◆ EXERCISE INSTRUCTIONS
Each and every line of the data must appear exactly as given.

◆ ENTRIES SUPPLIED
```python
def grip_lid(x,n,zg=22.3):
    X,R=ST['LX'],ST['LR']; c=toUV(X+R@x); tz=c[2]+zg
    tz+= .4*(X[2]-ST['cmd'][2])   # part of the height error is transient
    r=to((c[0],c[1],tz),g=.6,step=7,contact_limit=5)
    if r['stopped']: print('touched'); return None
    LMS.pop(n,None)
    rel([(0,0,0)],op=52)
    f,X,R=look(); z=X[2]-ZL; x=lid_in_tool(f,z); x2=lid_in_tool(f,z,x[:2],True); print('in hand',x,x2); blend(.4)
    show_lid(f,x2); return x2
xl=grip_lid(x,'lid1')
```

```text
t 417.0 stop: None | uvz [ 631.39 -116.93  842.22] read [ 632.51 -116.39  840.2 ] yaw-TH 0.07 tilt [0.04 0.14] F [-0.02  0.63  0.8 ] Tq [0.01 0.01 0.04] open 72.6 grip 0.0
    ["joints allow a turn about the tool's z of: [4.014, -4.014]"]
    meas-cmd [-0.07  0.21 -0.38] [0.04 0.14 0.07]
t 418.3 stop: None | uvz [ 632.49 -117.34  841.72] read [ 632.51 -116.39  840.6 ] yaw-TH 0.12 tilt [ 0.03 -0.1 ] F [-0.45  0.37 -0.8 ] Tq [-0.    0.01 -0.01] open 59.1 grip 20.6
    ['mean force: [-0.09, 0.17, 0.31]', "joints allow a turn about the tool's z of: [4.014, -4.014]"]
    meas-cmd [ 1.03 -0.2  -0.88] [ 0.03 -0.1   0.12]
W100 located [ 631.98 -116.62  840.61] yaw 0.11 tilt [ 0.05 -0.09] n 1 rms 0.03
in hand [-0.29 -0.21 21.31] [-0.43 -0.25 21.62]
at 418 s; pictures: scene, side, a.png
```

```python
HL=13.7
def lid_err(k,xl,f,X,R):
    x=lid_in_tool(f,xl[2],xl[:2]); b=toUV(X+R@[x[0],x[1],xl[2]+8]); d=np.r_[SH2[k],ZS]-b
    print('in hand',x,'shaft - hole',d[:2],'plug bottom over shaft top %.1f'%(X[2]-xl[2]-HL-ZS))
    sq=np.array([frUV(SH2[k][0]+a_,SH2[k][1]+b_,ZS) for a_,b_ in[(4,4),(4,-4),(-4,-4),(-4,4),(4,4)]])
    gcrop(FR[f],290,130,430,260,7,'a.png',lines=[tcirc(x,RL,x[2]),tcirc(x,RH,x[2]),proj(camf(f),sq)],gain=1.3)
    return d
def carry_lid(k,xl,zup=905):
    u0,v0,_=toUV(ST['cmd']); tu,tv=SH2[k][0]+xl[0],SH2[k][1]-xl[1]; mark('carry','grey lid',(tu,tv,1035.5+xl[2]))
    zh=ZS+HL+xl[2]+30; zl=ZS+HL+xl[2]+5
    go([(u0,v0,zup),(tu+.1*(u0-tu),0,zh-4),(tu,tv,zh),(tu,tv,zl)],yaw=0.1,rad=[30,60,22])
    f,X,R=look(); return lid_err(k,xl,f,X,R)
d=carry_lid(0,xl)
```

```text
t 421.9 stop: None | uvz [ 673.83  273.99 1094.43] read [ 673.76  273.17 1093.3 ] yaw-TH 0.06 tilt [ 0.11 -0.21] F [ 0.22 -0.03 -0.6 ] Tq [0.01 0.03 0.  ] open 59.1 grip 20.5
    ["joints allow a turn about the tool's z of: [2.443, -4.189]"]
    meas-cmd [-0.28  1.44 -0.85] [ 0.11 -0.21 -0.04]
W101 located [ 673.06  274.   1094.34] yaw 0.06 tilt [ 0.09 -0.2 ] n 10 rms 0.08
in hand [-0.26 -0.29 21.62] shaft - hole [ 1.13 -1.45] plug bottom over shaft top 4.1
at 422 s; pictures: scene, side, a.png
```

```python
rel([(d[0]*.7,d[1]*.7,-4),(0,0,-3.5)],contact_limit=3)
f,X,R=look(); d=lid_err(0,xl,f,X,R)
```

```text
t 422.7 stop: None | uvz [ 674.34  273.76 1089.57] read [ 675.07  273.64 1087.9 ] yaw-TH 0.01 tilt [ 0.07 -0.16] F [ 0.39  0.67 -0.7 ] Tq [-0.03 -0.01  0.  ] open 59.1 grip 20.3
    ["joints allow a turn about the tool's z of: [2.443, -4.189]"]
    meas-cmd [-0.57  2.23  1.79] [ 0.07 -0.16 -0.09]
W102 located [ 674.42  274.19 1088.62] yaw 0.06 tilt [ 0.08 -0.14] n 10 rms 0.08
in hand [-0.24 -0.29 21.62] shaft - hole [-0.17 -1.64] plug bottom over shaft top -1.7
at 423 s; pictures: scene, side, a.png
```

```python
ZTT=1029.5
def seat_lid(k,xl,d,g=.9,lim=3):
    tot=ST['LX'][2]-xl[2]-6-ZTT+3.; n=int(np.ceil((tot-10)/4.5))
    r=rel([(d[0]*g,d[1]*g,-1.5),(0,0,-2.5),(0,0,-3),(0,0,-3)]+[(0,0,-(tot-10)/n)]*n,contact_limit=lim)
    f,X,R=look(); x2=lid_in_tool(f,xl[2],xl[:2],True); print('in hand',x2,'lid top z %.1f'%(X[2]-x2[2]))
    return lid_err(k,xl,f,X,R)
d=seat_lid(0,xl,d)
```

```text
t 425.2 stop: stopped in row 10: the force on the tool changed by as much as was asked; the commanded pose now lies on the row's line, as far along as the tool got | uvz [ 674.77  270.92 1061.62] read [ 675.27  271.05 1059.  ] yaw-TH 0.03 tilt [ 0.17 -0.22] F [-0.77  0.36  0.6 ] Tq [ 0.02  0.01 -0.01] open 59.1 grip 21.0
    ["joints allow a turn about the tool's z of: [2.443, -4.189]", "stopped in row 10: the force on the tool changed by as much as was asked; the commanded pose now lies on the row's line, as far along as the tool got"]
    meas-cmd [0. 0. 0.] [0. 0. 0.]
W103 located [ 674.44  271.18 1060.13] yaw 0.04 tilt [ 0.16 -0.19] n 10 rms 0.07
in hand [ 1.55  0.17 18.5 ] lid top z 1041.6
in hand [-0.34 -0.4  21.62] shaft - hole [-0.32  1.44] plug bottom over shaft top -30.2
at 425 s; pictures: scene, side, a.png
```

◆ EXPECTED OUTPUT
```python
def grip_lid(x,n,zg=22.3):
    X,R=ST['LX'],ST['LR']; c=toUV(X+R@x); tz=c[2]+zg
    tz+= .4*(X[2]-ST['cmd'][2])   # part of the height error is transient
    r=to((c[0],c[1],tz),g=.6,step=7,contact_limit=5)
    if r['stopped']: print('touched'); return None
    LMS.pop(n,None)
    rel([(0,0,0)],op=52)
    f,X,R=look(); z=X[2]-ZL; x=lid_in_tool(f,z); x2=lid_in_tool(f,z,x[:2],True); print('in hand',x,x2); blend(.4)
    show_lid(f,x2); return x2
xl=grip_lid(x,'lid1')
```

```text
t 417.0 stop: None | uvz [ 631.39 -116.93  842.22] read [ 632.51 -116.39  840.2 ] yaw-TH 0.07 tilt [0.04 0.14] F [-0.02  0.63  0.8 ] Tq [0.01 0.01 0.04] open 72.6 grip 0.0
    ["joints allow a turn about the tool's z of: [4.014, -4.014]"]
    meas-cmd [-0.07  0.21 -0.38] [0.04 0.14 0.07]
t 418.3 stop: None | uvz [ 632.49 -117.34  841.72] read [ 632.51 -116.39  840.6 ] yaw-TH 0.12 tilt [ 0.03 -0.1 ] F [-0.45  0.37 -0.8 ] Tq [-0.    0.01 -0.01] open 59.1 grip 20.6
    ['mean force: [-0.09, 0.17, 0.31]', "joints allow a turn about the tool's z of: [4.014, -4.014]"]
    meas-cmd [ 1.03 -0.2  -0.88] [ 0.03 -0.1   0.12]
W100 located [ 631.98 -116.62  840.61] yaw 0.11 tilt [ 0.05 -0.09] n 1 rms 0.03
in hand [-0.29 -0.21 21.31] [-0.43 -0.25 21.62]
at 418 s; pictures: scene, side, a.png
```

```python
HL=13.7
def lid_err(k,xl,f,X,R):
    x=lid_in_tool(f,xl[2],xl[:2]); b=toUV(X+R@[x[0],x[1],xl[2]+8]); d=np.r_[SH2[k],ZS]-b
    print('in hand',x,'shaft - hole',d[:2],'plug bottom over shaft top %.1f'%(X[2]-xl[2]-HL-ZS))
    sq=np.array([frUV(SH2[k][0]+a_,SH2[k][1]+b_,ZS) for a_,b_ in[(4,4),(4,-4),(-4,-4),(-4,4),(4,4)]])
    gcrop(FR[f],290,130,430,260,7,'a.png',lines=[tcirc(x,RL,x[2]),tcirc(x,RH,x[2]),proj(camf(f),sq)],gain=1.3)
    return d
def carry_lid(k,xl,zup=905):
    u0,v0,_=toUV(ST['cmd']); tu,tv=SH2[k][0]+xl[0],SH2[k][1]-xl[1]; mark('carry','grey lid',(tu,tv,1035.5+xl[2]))
    zh=ZS+HL+xl[2]+30; zl=ZS+HL+xl[2]+5
    go([(u0,v0,zup),(tu+.1*(u0-tu),0,zh-4),(tu,tv,zh),(tu,tv,zl)],yaw=0.1,rad=[30,60,22])
    f,X,R=look(); return lid_err(k,xl,f,X,R)
d=carry_lid(0,xl)
```

```text
t 421.9 stop: None | uvz [ 673.83  273.99 1094.43] read [ 673.76  273.17 1093.3 ] yaw-TH 0.06 tilt [ 0.11 -0.21] F [ 0.22 -0.03 -0.6 ] Tq [0.01 0.03 0.  ] open 59.1 grip 20.5
    ["joints allow a turn about the tool's z of: [2.443, -4.189]"]
    meas-cmd [-0.28  1.44 -0.85] [ 0.11 -0.21 -0.04]
W101 located [ 673.06  274.   1094.34] yaw 0.06 tilt [ 0.09 -0.2 ] n 10 rms 0.08
in hand [-0.26 -0.29 21.62] shaft - hole [ 1.13 -1.45] plug bottom over shaft top 4.1
at 422 s; pictures: scene, side, a.png
```

```python
rel([(d[0]*.7,d[1]*.7,-4),(0,0,-3.5)],contact_limit=3)
f,X,R=look(); d=lid_err(0,xl,f,X,R)
```

```text
t 422.7 stop: None | uvz [ 674.34  273.76 1089.57] read [ 675.07  273.64 1087.9 ] yaw-TH 0.01 tilt [ 0.07 -0.16] F [ 0.39  0.67 -0.7 ] Tq [-0.03 -0.01  0.  ] open 59.1 grip 20.3
    ["joints allow a turn about the tool's z of: [2.443, -4.189]"]
    meas-cmd [-0.57  2.23  1.79] [ 0.07 -0.16 -0.09]
W102 located [ 674.42  274.19 1088.62] yaw 0.06 tilt [ 0.08 -0.14] n 10 rms 0.08
in hand [-0.24 -0.29 21.62] shaft - hole [-0.17 -1.64] plug bottom over shaft top -1.7
at 423 s; pictures: scene, side, a.png
```

```python
ZTT=1029.5
def seat_lid(k,xl,d,g=.9,lim=3):
    tot=ST['LX'][2]-xl[2]-6-ZTT+3.; n=int(np.ceil((tot-10)/4.5))
    r=rel([(d[0]*g,d[1]*g,-1.5),(0,0,-2.5),(0,0,-3),(0,0,-3)]+[(0,0,-(tot-10)/n)]*n,contact_limit=lim)
    f,X,R=look(); x2=lid_in_tool(f,xl[2],xl[:2],True); print('in hand',x2,'lid top z %.1f'%(X[2]-x2[2]))
    return lid_err(k,xl,f,X,R)
d=seat_lid(0,xl,d)
```

```text
t 425.2 stop: stopped in row 10: the force on the tool changed by as much as was asked; the commanded pose now lies on the row's line, as far along as the tool got | uvz [ 674.77  270.92 1061.62] read [ 675.27  271.05 1059.  ] yaw-TH 0.03 tilt [ 0.17 -0.22] F [-0.77  0.36  0.6 ] Tq [ 0.02  0.01 -0.01] open 59.1 grip 21.0
    ["joints allow a turn about the tool's z of: [2.443, -4.189]", "stopped in row 10: the force on the tool changed by as much as was asked; the commanded pose now lies on the row's line, as far along as the tool got"]
    meas-cmd [0. 0. 0.] [0. 0. 0.]
W103 located [ 674.44  271.18 1060.13] yaw 0.04 tilt [ 0.16 -0.19] n 10 rms 0.07
in hand [ 1.55  0.17 18.5 ] lid top z 1041.6
in hand [-0.34 -0.4  21.62] shaft - hole [-0.32  1.44] plug bottom over shaft top -30.2
at 425 s; pictures: scene, side, a.png
```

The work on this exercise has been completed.